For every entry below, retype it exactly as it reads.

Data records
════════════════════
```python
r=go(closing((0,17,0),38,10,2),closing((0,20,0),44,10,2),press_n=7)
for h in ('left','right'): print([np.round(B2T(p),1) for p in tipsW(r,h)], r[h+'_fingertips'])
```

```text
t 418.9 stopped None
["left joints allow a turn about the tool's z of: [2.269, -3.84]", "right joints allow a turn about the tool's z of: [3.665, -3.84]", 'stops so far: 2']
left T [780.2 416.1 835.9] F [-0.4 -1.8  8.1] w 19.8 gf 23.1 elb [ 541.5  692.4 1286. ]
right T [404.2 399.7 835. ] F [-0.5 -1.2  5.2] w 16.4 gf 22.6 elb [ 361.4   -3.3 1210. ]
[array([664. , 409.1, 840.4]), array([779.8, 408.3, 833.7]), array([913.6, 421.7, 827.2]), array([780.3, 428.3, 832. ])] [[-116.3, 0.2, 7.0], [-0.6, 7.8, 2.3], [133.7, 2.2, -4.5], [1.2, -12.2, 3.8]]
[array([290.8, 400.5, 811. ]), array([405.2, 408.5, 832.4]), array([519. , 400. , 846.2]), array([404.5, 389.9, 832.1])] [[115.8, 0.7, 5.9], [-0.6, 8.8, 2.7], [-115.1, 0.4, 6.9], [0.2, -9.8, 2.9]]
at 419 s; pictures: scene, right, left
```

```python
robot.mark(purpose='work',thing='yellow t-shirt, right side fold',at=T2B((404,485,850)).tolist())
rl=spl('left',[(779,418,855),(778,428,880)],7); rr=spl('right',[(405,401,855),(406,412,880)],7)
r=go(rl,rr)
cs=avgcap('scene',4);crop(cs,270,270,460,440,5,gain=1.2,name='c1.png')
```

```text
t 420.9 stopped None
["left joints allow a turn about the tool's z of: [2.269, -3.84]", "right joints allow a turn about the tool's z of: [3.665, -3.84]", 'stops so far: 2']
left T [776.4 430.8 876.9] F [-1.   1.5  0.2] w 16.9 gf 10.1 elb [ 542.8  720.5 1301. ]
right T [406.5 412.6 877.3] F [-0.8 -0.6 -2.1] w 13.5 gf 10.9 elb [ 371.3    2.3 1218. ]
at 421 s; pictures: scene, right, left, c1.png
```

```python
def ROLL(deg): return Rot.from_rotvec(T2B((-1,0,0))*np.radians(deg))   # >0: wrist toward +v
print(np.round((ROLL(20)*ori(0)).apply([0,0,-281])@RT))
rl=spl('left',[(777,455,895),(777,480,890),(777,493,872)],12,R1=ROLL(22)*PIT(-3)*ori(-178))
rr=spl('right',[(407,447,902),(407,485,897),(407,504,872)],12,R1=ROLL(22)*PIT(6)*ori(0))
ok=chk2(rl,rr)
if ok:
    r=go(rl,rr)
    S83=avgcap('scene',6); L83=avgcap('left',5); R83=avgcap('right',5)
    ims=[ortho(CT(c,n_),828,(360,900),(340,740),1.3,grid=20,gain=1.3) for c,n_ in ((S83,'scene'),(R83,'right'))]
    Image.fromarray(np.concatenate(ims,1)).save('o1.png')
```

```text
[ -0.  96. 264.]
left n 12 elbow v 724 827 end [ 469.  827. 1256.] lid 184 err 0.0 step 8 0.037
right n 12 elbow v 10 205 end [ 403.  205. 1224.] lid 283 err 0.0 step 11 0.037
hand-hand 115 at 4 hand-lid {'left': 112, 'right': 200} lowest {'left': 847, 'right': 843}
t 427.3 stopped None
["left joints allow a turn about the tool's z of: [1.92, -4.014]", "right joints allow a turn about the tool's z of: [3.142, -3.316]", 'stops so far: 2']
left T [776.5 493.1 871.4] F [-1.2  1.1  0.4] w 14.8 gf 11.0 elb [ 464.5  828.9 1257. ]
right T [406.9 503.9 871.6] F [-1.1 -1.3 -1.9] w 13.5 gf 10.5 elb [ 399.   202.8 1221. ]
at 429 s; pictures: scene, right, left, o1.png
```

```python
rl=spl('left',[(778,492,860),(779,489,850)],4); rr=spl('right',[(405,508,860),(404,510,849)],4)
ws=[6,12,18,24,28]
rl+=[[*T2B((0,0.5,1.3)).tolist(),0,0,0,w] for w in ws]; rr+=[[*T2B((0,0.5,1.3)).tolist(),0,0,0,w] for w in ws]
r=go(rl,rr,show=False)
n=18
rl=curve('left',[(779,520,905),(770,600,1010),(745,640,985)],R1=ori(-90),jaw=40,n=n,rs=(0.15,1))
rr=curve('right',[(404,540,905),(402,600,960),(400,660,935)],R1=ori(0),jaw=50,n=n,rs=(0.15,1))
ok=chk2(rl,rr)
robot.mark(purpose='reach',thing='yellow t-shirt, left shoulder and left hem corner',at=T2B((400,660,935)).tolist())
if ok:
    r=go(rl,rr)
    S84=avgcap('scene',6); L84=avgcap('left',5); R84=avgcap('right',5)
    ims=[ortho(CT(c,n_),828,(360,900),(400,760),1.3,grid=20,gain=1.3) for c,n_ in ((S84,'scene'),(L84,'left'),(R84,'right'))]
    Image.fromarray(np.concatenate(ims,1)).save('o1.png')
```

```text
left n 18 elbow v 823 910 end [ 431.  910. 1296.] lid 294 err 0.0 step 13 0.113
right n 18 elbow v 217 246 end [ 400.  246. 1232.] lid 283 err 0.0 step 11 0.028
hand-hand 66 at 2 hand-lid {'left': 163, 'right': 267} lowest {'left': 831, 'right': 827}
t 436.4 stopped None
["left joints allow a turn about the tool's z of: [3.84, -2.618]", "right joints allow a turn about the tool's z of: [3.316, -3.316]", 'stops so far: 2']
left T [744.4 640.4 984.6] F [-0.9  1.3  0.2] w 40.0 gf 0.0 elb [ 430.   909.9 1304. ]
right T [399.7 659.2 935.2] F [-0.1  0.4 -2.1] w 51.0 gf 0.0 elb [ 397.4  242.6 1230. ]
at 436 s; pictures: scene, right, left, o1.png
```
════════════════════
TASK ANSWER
```python
r=go(closing((0,17,0),38,10,2),closing((0,20,0),44,10,2),press_n=7)
for h in ('left','right'): print([np.round(B2T(p),1) for p in tipsW(r,h)], r[h+'_fingertips'])
```

```text
t 418.9 stopped None
["left joints allow a turn about the tool's z of: [2.269, -3.84]", "right joints allow a turn about the tool's z of: [3.665, -3.84]", 'stops so far: 2']
left T [780.2 416.1 835.9] F [-0.4 -1.8  8.1] w 19.8 gf 23.1 elb [ 541.5  692.4 1286. ]
right T [404.2 399.7 835. ] F [-0.5 -1.2  5.2] w 16.4 gf 22.6 elb [ 361.4   -3.3 1210. ]
[array([664. , 409.1, 840.4]), array([779.8, 408.3, 833.7]), array([913.6, 421.7, 827.2]), array([780.3, 428.3, 832. ])] [[-116.3, 0.2, 7.0], [-0.6, 7.8, 2.3], [133.7, 2.2, -4.5], [1.2, -12.2, 3.8]]
[array([290.8, 400.5, 811. ]), array([405.2, 408.5, 832.4]), array([519. , 400. , 846.2]), array([404.5, 389.9, 832.1])] [[115.8, 0.7, 5.9], [-0.6, 8.8, 2.7], [-115.1, 0.4, 6.9], [0.2, -9.8, 2.9]]
at 419 s; pictures: scene, right, left
```

```python
robot.mark(purpose='work',thing='yellow t-shirt, right side fold',at=T2B((404,485,850)).tolist())
rl=spl('left',[(779,418,855),(778,428,880)],7); rr=spl('right',[(405,401,855),(406,412,880)],7)
r=go(rl,rr)
cs=avgcap('scene',4);crop(cs,270,270,460,440,5,gain=1.2,name='c1.png')
```

```text
t 420.9 stopped None
["left joints allow a turn about the tool's z of: [2.269, -3.84]", "right joints allow a turn about the tool's z of: [3.665, -3.84]", 'stops so far: 2']
left T [776.4 430.8 876.9] F [-1.   1.5  0.2] w 16.9 gf 10.1 elb [ 542.8  720.5 1301. ]
right T [406.5 412.6 877.3] F [-0.8 -0.6 -2.1] w 13.5 gf 10.9 elb [ 371.3    2.3 1218. ]
at 421 s; pictures: scene, right, left, c1.png
```

```python
def ROLL(deg): return Rot.from_rotvec(T2B((-1,0,0))*np.radians(deg))   # >0: wrist toward +v
print(np.round((ROLL(20)*ori(0)).apply([0,0,-281])@RT))
rl=spl('left',[(777,455,895),(777,480,890),(777,493,872)],12,R1=ROLL(22)*PIT(-3)*ori(-178))
rr=spl('right',[(407,447,902),(407,485,897),(407,504,872)],12,R1=ROLL(22)*PIT(6)*ori(0))
ok=chk2(rl,rr)
if ok:
    r=go(rl,rr)
    S83=avgcap('scene',6); L83=avgcap('left',5); R83=avgcap('right',5)
    ims=[ortho(CT(c,n_),828,(360,900),(340,740),1.3,grid=20,gain=1.3) for c,n_ in ((S83,'scene'),(R83,'right'))]
    Image.fromarray(np.concatenate(ims,1)).save('o1.png')
```

```text
[ -0.  96. 264.]
left n 12 elbow v 724 827 end [ 469.  827. 1256.] lid 184 err 0.0 step 8 0.037
right n 12 elbow v 10 205 end [ 403.  205. 1224.] lid 283 err 0.0 step 11 0.037
hand-hand 115 at 4 hand-lid {'left': 112, 'right': 200} lowest {'left': 847, 'right': 843}
t 427.3 stopped None
["left joints allow a turn about the tool's z of: [1.92, -4.014]", "right joints allow a turn about the tool's z of: [3.142, -3.316]", 'stops so far: 2']
left T [776.5 493.1 871.4] F [-1.2  1.1  0.4] w 14.8 gf 11.0 elb [ 464.5  828.9 1257. ]
right T [406.9 503.9 871.6] F [-1.1 -1.3 -1.9] w 13.5 gf 10.5 elb [ 399.   202.8 1221. ]
at 429 s; pictures: scene, right, left, o1.png
```

```python
rl=spl('left',[(778,492,860),(779,489,850)],4); rr=spl('right',[(405,508,860),(404,510,849)],4)
ws=[6,12,18,24,28]
rl+=[[*T2B((0,0.5,1.3)).tolist(),0,0,0,w] for w in ws]; rr+=[[*T2B((0,0.5,1.3)).tolist(),0,0,0,w] for w in ws]
r=go(rl,rr,show=False)
n=18
rl=curve('left',[(779,520,905),(770,600,1010),(745,640,985)],R1=ori(-90),jaw=40,n=n,rs=(0.15,1))
rr=curve('right',[(404,540,905),(402,600,960),(400,660,935)],R1=ori(0),jaw=50,n=n,rs=(0.15,1))
ok=chk2(rl,rr)
robot.mark(purpose='reach',thing='yellow t-shirt, left shoulder and left hem corner',at=T2B((400,660,935)).tolist())
if ok:
    r=go(rl,rr)
    S84=avgcap('scene',6); L84=avgcap('left',5); R84=avgcap('right',5)
    ims=[ortho(CT(c,n_),828,(360,900),(400,760),1.3,grid=20,gain=1.3) for c,n_ in ((S84,'scene'),(L84,'left'),(R84,'right'))]
    Image.fromarray(np.concatenate(ims,1)).save('o1.png')
```

```text
left n 18 elbow v 823 910 end [ 431.  910. 1296.] lid 294 err 0.0 step 13 0.113
right n 18 elbow v 217 246 end [ 400.  246. 1232.] lid 283 err 0.0 step 11 0.028
hand-hand 66 at 2 hand-lid {'left': 163, 'right': 267} lowest {'left': 831, 'right': 827}
t 436.4 stopped None
["left joints allow a turn about the tool's z of: [3.84, -2.618]", "right joints allow a turn about the tool's z of: [3.316, -3.316]", 'stops so far: 2']
left T [744.4 640.4 984.6] F [-0.9  1.3  0.2] w 40.0 gf 0.0 elb [ 430.   909.9 1304. ]
right T [399.7 659.2 935.2] F [-0.1  0.4 -2.1] w 51.0 gf 0.0 elb [ 397.4  242.6 1230. ]
at 436 s; pictures: scene, right, left, o1.png
```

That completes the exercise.